I hear you! I always thought that I was pretty good at social interaction, but now I see that I only thought so because I was so very unaware of what most people were thinking. I realize now that people who I thought of as friends were never really interested in being friends with me (and they probably signaled as much it in their NT way that I don't see).

My trouble now isn't so much in socializing in general as much as even wanting to. I used to assume that I understood what was going on, now I feel like I don't get it at all, and I don't feel much like trying anymore. I feel as if there is around a 99% chance that whatever person I'm talking to doesn't really want to know me and actually despises me for being different from them. So, I feel, why bother? My previous approach was to assume good will and friendship until I saw evidence otherwise. Now I am doing the opposite. Perhaps it's not the best thing, but this way I don't have to work so hard and I suffer far less disappointment.


DAMN! You said exactly how I feel its hit me, too. All those people I thought liked me were TOLERATING me. Sending me signals I never got.

Then, I also realized I CARE ABOUT THEM way more than they cared about me.
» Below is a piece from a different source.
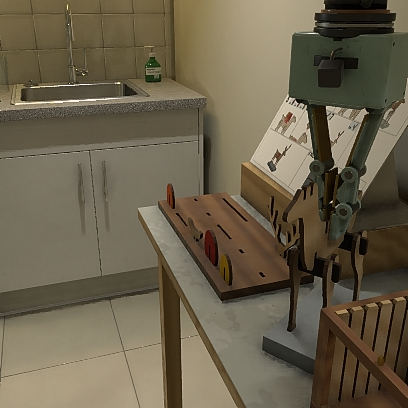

I did care!!!! I liked people!! I thought they liked me , too, like the 12 year old I really am inside.

Pathetic.

But now I can say to that 12 year old, "Hey! You are ok! Everyone is in the same boat, they just don't know it. We are all going down, and fast."
 
I'm in 1/3 of my 20s and still couldn't pick up a phone and call for a job, even though I'm hurried to do so at home. However, for anything else, being self-diagnosed has helped to do pretty much what Shawn D just said, just that I think I'm slowly getting some more eager to meet people, because I learn better on the practice ;). Therefore, I KNOW I'm going to get harm at some point, but at the same time I know it's... naturally necessary so I can improve my behavior further.

Just like practicing and losing all lives before beating a videogame. People say I'm a good gamer, so I think I have room to improve in life's game ;)
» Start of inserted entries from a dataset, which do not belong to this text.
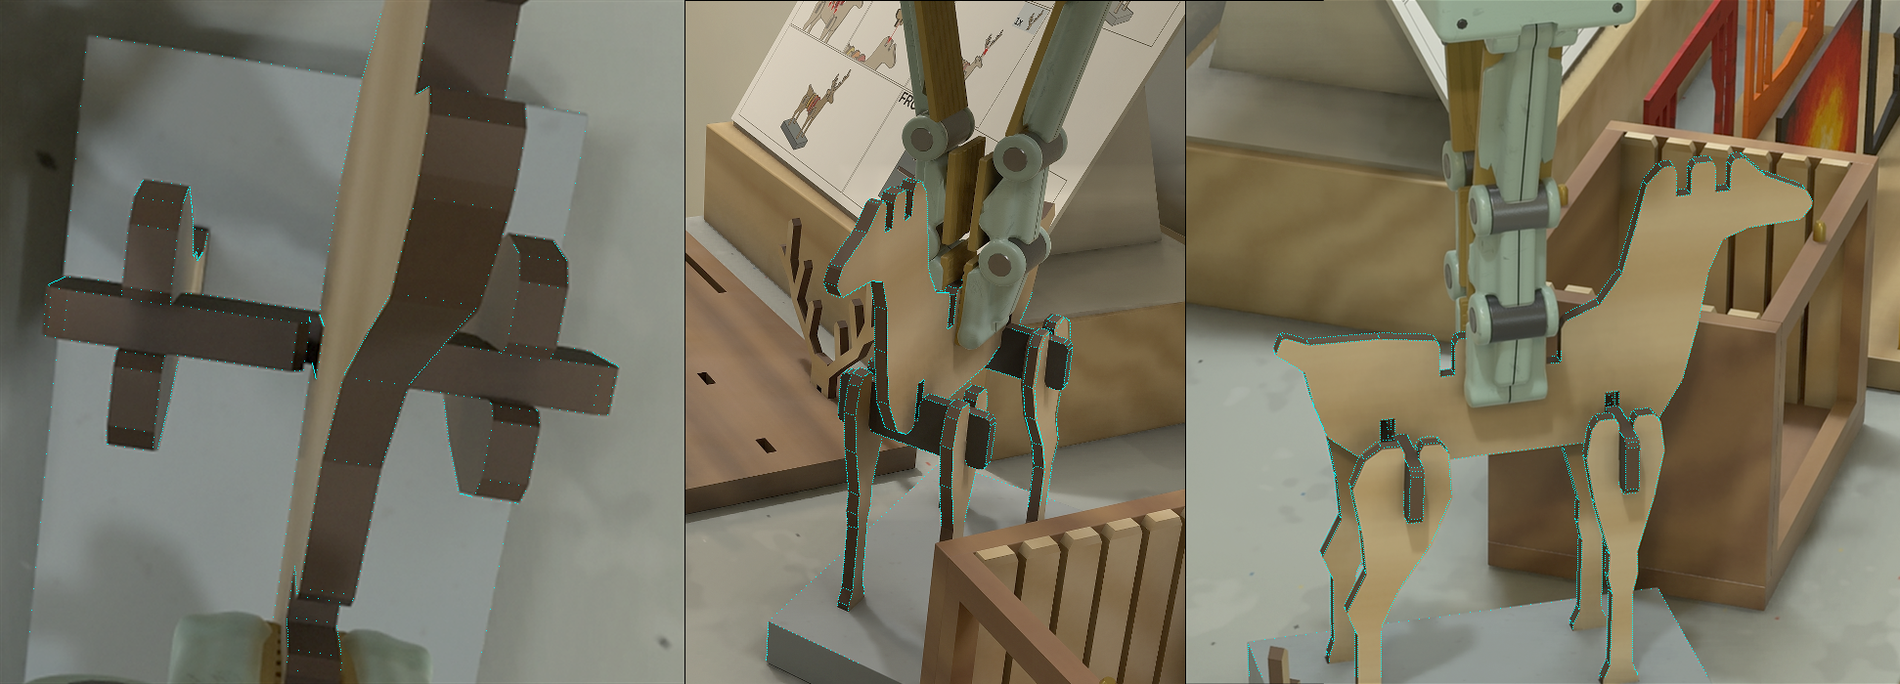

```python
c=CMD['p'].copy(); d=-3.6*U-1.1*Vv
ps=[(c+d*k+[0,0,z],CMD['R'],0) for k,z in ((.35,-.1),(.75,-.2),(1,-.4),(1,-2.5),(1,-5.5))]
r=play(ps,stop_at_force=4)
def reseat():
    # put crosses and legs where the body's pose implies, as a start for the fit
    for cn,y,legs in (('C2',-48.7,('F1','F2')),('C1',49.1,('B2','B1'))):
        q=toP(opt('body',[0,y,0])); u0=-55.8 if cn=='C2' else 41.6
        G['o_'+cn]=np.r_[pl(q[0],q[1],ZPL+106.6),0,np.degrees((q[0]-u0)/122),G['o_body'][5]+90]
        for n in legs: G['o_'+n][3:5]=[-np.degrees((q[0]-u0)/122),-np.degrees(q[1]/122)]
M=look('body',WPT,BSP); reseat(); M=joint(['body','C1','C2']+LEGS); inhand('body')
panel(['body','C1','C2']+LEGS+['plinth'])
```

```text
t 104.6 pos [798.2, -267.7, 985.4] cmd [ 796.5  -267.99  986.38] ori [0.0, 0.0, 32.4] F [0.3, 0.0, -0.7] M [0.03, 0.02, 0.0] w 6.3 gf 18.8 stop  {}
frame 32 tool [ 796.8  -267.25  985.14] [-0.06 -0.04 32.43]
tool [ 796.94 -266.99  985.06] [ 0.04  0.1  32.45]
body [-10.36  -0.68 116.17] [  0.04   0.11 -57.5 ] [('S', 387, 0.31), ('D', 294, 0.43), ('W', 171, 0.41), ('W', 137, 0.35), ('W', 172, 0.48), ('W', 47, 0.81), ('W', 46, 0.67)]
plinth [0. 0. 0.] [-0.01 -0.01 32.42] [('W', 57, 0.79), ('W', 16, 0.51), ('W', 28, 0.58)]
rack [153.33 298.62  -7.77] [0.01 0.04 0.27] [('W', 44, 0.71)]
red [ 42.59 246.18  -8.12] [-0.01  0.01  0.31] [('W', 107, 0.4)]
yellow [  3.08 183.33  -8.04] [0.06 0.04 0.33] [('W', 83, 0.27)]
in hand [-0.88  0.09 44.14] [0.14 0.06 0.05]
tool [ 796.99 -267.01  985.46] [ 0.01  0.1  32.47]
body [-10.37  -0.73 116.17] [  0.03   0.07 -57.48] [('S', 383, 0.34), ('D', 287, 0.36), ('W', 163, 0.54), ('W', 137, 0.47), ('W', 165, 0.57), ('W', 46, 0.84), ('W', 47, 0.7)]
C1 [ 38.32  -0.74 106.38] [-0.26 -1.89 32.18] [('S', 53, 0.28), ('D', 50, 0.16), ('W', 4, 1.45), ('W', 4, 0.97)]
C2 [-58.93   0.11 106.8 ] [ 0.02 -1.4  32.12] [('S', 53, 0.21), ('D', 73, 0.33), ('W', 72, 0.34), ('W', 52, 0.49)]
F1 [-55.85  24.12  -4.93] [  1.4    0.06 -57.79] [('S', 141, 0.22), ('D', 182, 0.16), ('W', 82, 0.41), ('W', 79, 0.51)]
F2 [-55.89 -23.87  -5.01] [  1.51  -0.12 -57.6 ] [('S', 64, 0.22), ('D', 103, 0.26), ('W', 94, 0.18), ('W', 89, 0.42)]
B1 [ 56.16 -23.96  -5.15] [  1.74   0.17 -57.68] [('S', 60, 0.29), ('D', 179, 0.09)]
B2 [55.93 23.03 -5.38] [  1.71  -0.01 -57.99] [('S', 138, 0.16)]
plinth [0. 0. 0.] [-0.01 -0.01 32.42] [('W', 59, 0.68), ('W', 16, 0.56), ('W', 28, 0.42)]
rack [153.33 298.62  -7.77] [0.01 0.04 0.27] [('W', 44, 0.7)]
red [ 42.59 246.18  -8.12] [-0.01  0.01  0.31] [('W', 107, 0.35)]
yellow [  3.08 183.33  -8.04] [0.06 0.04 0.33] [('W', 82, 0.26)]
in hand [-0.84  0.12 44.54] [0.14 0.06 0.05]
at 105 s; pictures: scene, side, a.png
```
Once I gain enough practice and self-security, I will be able to postulate to higher and more ambitious things, and I'll act so perfectly, that I'll do without getting prejudiced.

What I mean is not meant to be taken literally. More like it were necessary to... dissect the mentality exposed on here. To what I seen, and to what I believe, this is what NTs refer with "put yourself in the other's shoes". If I were an NT giving tip to an aspie, I'd suggest to check about "emotional projection" as well. And why of course, the local social engineering could help.

P.S.: Do I look like more optimist or egocentrical than I "should" be at this point? Well, I find it's "naturally necessary" as well =P
You will find some help for every situation at www.aspergerexperts.com. The guys who run this site have AS and know all you are going through! Good luck.
 
You will find some help for every situation at www.aspergerexperts.com. The guys who run this site have AS and know all you are going through! Good luck.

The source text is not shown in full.